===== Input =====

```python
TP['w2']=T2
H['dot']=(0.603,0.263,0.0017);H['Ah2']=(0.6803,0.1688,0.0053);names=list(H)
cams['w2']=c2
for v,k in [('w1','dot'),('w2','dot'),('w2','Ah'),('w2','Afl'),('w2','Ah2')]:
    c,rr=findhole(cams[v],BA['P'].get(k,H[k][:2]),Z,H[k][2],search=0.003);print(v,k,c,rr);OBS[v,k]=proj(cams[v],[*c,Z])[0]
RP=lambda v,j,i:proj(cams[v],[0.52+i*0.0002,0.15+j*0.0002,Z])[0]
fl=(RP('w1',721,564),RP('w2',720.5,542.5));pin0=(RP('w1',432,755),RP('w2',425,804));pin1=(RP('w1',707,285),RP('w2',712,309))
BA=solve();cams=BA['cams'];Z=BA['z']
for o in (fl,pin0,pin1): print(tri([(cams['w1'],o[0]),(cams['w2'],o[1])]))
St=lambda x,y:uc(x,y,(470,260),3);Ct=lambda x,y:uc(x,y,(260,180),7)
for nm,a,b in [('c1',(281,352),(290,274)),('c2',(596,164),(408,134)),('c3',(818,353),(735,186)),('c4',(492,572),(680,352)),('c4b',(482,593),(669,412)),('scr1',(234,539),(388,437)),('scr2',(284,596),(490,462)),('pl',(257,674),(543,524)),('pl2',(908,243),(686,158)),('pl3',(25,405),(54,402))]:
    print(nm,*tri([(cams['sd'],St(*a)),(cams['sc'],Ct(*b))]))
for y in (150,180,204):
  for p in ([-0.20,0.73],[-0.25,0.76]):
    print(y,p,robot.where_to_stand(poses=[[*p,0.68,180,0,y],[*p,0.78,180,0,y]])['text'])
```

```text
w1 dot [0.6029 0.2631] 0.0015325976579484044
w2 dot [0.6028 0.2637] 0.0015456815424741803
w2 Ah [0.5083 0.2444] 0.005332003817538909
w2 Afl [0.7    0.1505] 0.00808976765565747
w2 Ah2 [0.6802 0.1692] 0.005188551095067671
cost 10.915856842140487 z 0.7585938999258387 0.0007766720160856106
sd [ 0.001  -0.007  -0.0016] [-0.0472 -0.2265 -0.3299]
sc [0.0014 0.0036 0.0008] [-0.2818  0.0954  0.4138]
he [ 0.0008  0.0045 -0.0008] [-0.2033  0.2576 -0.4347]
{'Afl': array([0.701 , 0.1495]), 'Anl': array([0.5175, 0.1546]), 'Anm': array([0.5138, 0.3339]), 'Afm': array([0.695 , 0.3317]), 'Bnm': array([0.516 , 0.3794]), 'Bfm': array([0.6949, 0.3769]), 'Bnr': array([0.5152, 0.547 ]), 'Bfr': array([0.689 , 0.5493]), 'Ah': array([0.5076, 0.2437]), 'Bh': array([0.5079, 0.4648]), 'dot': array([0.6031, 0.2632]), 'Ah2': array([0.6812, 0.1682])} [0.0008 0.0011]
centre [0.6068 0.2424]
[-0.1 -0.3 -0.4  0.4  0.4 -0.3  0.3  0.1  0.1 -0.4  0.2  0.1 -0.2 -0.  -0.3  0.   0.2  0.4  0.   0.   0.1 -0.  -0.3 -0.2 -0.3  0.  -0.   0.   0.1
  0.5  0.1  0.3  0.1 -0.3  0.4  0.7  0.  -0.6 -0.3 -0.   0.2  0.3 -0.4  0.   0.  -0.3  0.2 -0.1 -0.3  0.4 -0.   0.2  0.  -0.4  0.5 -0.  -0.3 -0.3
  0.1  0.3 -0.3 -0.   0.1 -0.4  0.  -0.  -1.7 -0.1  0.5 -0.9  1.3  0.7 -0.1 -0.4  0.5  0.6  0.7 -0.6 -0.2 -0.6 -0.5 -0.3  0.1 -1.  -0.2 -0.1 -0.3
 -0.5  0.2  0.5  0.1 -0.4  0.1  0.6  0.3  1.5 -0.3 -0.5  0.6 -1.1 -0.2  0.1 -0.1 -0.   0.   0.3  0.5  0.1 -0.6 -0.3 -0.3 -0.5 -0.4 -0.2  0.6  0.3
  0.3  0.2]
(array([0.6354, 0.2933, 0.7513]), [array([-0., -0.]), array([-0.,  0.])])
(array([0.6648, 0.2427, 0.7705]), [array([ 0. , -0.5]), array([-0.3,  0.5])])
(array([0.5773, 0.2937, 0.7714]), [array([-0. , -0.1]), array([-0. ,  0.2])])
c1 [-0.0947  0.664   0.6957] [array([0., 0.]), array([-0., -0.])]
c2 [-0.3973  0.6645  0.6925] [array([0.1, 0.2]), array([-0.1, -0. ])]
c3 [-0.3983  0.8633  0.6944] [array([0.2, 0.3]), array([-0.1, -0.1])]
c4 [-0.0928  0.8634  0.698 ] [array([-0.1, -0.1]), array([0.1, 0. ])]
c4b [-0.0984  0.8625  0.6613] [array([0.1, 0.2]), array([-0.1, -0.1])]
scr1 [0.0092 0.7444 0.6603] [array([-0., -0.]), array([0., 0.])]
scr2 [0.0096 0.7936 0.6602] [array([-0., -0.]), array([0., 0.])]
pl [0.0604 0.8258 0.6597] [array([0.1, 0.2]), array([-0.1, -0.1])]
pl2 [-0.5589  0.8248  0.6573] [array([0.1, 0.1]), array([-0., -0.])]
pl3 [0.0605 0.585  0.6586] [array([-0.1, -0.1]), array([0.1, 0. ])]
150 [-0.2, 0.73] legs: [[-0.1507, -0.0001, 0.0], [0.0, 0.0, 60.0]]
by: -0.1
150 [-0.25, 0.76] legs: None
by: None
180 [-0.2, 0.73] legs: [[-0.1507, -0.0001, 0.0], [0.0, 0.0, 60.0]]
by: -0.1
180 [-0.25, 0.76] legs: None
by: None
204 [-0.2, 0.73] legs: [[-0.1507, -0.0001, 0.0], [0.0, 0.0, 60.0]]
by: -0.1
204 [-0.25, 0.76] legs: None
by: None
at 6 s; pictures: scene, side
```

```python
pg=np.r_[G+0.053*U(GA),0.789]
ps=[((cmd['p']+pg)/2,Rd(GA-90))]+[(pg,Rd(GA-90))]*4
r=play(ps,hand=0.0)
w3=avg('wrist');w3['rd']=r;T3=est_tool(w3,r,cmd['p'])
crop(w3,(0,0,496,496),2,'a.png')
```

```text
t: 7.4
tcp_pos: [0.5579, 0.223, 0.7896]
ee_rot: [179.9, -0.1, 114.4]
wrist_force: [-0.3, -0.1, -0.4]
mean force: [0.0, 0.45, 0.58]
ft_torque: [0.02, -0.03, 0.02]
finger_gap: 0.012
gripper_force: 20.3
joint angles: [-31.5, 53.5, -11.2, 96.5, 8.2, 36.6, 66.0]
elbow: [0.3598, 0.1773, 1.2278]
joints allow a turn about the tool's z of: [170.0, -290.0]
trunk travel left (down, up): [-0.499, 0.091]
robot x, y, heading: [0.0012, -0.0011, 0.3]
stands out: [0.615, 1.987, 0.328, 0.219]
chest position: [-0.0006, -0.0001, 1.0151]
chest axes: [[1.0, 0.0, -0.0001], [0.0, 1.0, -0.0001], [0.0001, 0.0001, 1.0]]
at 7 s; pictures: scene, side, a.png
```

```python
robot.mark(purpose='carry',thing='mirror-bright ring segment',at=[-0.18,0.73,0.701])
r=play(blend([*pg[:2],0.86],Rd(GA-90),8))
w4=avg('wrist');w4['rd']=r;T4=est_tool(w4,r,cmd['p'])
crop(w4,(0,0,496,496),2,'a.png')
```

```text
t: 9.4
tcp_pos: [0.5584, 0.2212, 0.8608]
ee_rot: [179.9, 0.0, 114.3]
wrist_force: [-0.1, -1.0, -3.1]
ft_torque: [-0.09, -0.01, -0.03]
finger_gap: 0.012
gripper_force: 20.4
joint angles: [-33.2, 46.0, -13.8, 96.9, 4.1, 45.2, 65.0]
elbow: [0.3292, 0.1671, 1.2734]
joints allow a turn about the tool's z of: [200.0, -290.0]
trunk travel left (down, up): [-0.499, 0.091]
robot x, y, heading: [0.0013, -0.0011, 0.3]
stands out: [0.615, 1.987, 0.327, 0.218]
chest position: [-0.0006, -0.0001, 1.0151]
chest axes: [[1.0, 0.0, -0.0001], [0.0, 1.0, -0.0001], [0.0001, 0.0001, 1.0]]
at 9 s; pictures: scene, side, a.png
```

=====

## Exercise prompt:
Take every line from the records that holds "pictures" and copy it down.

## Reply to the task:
at 6 s; pictures: scene, side
at 7 s; pictures: scene, side, a.png
at 9 s; pictures: scene, side, a.png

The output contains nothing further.